Hello everyone, I was reading a table into R, and when trying to retrieve it the following message appeared: [ reached getOption("max.print") -- omitted 469376 rows ] Does this mean that R left out 469376 rows? Or R is taking those 469376 rows as well and the limitation is only for printing purposes? Thanks in advance for any help, Best regards, Paul [[alternative HTML version deleted]]
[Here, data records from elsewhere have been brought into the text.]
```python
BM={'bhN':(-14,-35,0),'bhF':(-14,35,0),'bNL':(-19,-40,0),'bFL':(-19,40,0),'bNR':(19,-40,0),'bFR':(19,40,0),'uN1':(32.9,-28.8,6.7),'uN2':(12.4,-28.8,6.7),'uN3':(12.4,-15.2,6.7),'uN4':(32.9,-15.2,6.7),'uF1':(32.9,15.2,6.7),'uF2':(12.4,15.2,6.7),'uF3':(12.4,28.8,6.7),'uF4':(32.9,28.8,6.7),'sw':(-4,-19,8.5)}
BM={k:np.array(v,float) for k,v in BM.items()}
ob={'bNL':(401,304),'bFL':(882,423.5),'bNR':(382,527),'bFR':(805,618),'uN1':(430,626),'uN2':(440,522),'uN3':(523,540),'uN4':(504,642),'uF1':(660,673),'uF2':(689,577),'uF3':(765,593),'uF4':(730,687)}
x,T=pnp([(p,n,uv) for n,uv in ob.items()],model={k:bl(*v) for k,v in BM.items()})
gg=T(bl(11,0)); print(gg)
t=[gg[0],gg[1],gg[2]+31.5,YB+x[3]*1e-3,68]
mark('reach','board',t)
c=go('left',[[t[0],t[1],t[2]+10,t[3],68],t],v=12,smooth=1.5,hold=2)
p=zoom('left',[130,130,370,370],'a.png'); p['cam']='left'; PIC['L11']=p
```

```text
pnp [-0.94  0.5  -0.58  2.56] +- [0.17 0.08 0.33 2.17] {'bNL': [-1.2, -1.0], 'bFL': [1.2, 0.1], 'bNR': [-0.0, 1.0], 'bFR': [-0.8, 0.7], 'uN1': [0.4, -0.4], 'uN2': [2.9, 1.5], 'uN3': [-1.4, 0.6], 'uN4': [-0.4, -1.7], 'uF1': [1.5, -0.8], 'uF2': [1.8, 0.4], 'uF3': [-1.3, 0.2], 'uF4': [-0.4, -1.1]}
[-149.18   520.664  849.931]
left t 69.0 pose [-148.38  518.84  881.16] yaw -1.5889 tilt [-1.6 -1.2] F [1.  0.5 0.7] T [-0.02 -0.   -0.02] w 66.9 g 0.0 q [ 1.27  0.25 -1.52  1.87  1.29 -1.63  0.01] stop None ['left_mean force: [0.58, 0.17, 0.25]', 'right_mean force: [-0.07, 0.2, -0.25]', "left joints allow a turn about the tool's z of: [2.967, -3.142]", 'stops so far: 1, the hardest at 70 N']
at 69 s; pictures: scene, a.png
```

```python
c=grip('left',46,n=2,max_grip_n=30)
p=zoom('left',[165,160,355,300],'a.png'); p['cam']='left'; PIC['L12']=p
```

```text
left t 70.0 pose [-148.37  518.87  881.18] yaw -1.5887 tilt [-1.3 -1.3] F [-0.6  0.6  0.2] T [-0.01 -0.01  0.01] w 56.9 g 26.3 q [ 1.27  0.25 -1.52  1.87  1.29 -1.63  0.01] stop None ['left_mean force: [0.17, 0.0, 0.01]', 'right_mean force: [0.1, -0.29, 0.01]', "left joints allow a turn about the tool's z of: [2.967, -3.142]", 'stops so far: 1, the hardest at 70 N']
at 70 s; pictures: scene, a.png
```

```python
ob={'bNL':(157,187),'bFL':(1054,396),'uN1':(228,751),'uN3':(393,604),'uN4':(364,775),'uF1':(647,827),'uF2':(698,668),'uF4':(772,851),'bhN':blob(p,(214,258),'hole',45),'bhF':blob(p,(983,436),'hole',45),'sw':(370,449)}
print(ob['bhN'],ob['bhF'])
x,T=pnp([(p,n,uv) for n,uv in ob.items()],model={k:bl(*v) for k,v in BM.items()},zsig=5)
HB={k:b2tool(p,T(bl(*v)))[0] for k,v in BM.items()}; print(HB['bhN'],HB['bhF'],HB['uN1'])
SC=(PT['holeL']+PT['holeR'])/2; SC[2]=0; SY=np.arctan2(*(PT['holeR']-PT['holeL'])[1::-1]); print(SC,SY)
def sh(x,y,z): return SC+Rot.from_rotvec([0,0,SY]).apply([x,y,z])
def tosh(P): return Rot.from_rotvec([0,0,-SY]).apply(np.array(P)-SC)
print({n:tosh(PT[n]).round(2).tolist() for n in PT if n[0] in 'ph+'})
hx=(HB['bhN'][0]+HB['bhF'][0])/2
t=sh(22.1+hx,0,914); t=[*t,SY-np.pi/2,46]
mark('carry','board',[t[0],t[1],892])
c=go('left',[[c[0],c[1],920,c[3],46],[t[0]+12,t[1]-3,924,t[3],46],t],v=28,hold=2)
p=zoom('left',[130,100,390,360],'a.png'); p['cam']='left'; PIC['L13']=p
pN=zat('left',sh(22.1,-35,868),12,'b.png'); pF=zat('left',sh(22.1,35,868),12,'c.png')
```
On Wed, 6 Mar 2013, Paul Bernal wrote:> I was reading a table into R, and when trying to retrieve it the following > message appeared: > > [ reached getOption("max.print") -- omitted 469376 rows ] > > Does this mean that R left out 469376 rows? Or R is taking those 469376 > rows as well and the limitation is only for printing purposes?Paul, I see this message when I look at the contents of a data frame that is very large. The data are all there but there is a limit to the number of rows that will be 'printed' to the display. If you use the str() function you'll see the number of rows as well as descriptions of the column contents. HTH, Rich
On 06/03/2013 3:58 PM, Paul Bernal wrote:> Hello everyone, > > I was reading a table into R, and when trying to retrieve it the following > message appeared: > > [ reached getOption("max.print") -- omitted 469376 rows ] > > Does this mean that R left out 469376 rows? Or R is taking those 469376 > rows as well and the limitation is only for printing purposes?Only for printing. You can find out what the object looks like internally by str(x) or similar function. Duncan Murdoch
just a limitation on the printing of the data to the console. Change the 'max.print' option if you want more lines output to the console. On Wed, Mar 6, 2013 at 3:58 PM, Paul Bernal <paulbernal07@gmail.com> wrote:> Hello everyone, > > I was reading a table into R, and when trying to retrieve it the following > message appeared: > > [ reached getOption("max.print") -- omitted 469376 rows ] > > Does this mean that R left out 469376 rows? Or R is taking those 469376 > rows as well and the limitation is only for printing purposes? > > Thanks in advance for any help, > > Best regards, > > Paul > > [[alternative HTML version deleted]] > > ______________________________________________ > R-help@r-project.org mailing list > https://stat.ethz.ch/mailman/listinfo/r-help > PLEASE do read the posting guide > http://www.R-project.org/posting-guide.html > and provide commented, minimal, self-contained, reproducible code. >-- Jim Holtman Data Munger Guru What is the problem that you are trying to solve? Tell me what you want to do, not how you want to do it. [[alternative HTML version deleted]]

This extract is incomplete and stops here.